Она стояла, опустив глаза.
– Очень мило, что вы так говорите, но девушке нужна хорошая одежда. От хорошей, новой одежды сразу оживаешь…
– А я вам говорю, что никто никогда не заметит, что вы там… Да бросьте вы! – Он со смехом повлек ее за собой. – Вот приедете завтра в Ньюкасл – и сами увидите, что разные разодетые дамочки вам в подметки не годятся.
Она все еще не поднимала глаз, но ее большое тело сотрясалось от счастливого смеха. Потом она взяла себя в руки, подняла голову и тихо произнесла:
– Знаете, что я вам скажу?
– Не знаю.
– По-моему, лучше вас нет никого в целом свете.
– Сара!
Он чуть было снова не привлек ее к себе, и ей пришлось предупредить его:
– Перестаньте! Мы почти пришли. Люди же вокруг!

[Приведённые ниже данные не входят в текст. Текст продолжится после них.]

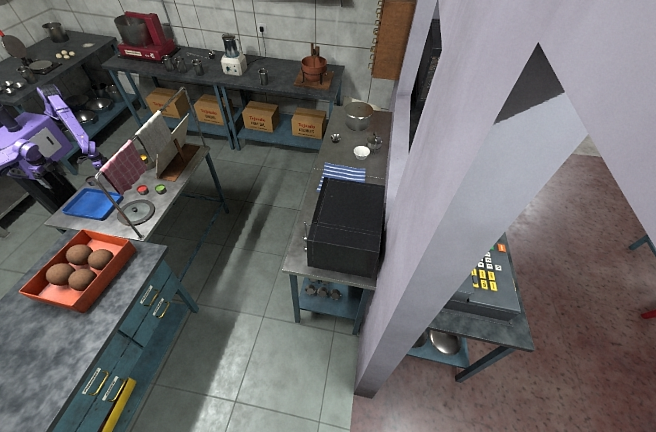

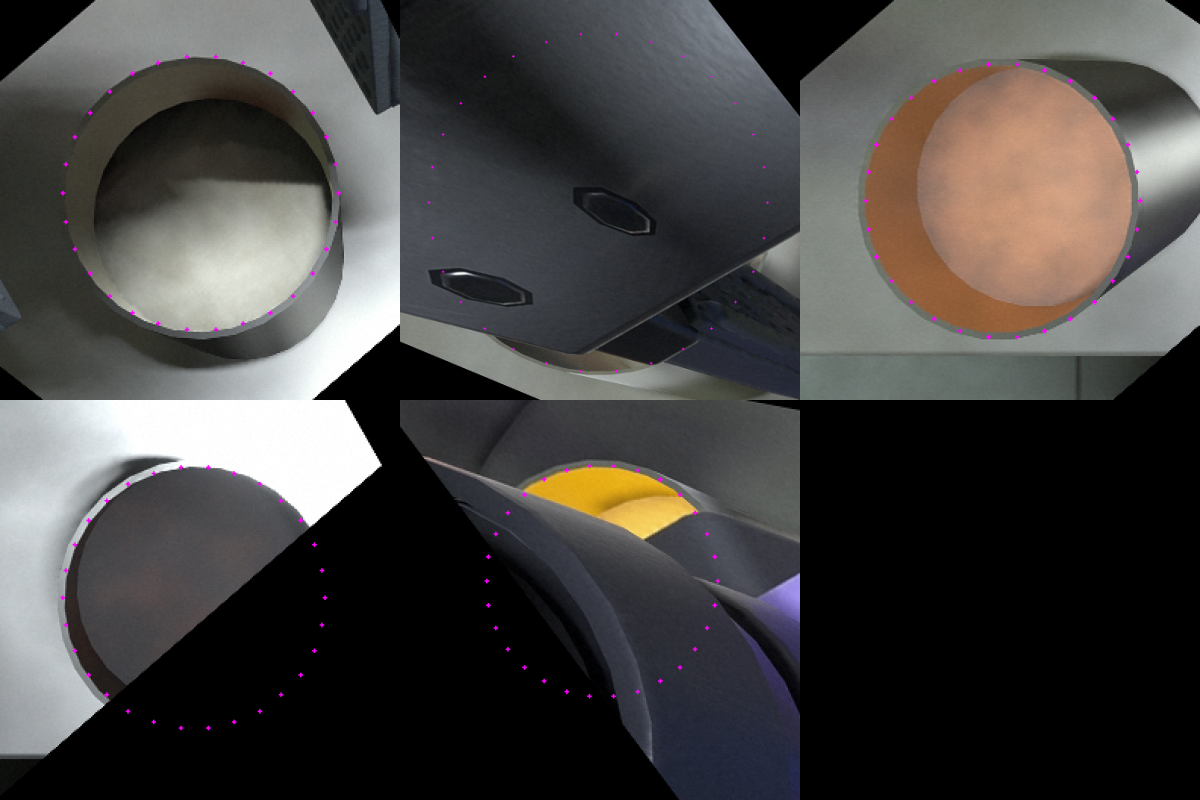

И густо покраснела. Она не собиралась говорить ему комплименты, это вышло непроизвольно. На данной стадии это было преждевременно, все равно что взять и броситься ему на шею. Впрочем, он все поймет правильно, ведь она сказала ему правду: он самый лучший человек на свете. То есть мужчина. Он именно так и выглядел: не пареньком, не юнцом, а мужчиной. Кстати, сколько ему лет? Он ни разу не говорил о своем возрасте. На вид ему можно было дать лет двадцать пять – двадцать шесть. Воистину, в этот вечер она была не властна над своим языком – к ее собственному изумлению, язык бесстрашно задал вопрос:
– Сколько вам лет?
– А вы как думаете? – насмешливо осведомился он.
Она покосилась на него, словно снимая мерку, и ответила:
– Двадцать шесть.
– Двадцать шесть? – Его брови взлетели на лоб. – Ошиблись на три года.